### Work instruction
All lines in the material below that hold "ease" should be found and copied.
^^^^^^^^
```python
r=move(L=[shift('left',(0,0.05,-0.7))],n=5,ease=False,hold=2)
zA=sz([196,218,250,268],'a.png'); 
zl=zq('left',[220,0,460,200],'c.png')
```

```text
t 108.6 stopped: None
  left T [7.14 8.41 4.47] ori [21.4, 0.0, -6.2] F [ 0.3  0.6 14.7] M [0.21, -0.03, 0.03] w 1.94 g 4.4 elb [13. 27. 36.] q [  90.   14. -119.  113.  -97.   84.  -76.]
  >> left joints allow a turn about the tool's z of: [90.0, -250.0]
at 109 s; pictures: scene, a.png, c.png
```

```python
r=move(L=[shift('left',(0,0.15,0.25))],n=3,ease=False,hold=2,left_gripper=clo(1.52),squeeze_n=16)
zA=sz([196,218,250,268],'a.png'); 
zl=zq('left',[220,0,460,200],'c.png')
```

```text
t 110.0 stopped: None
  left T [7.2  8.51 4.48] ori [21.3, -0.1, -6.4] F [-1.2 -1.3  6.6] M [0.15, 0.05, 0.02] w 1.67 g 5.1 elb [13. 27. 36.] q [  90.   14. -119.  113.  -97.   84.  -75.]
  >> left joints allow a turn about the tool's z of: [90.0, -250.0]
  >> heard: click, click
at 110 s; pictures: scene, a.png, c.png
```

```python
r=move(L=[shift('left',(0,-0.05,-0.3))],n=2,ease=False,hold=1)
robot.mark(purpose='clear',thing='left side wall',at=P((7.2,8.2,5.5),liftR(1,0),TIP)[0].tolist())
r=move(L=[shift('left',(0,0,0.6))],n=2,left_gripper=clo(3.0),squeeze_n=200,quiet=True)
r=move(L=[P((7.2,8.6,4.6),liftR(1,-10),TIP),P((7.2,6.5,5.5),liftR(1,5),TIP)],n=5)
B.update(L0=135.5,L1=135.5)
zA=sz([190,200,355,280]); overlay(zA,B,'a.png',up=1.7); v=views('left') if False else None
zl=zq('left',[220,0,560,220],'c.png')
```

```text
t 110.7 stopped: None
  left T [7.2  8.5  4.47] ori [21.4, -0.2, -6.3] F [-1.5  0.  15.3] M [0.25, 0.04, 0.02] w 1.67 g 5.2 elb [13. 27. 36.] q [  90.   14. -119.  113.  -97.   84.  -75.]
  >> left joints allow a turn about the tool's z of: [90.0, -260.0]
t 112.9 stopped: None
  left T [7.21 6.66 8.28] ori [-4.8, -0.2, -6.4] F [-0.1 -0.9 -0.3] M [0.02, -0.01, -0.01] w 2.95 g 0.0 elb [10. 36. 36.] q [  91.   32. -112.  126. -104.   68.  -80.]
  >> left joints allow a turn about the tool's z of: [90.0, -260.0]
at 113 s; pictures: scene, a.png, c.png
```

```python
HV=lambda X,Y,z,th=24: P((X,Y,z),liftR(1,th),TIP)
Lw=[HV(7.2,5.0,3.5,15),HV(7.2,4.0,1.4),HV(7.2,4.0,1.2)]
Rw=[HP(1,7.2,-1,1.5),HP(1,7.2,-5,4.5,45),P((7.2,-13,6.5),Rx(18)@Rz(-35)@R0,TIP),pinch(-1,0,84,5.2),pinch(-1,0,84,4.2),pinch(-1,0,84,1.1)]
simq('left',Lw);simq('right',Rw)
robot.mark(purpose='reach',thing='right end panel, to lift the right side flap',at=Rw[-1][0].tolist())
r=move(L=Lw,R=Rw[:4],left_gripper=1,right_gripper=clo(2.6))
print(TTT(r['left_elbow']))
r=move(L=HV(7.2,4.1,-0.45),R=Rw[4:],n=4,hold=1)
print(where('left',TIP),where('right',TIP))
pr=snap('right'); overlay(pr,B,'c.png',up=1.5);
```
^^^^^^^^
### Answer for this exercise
r=move(L=[shift('left',(0,0.05,-0.7))],n=5,ease=False,hold=2)
r=move(L=[shift('left',(0,0.15,0.25))],n=3,ease=False,hold=2,left_gripper=clo(1.52),squeeze_n=16)
r=move(L=[shift('left',(0,-0.05,-0.3))],n=2,ease=False,hold=1)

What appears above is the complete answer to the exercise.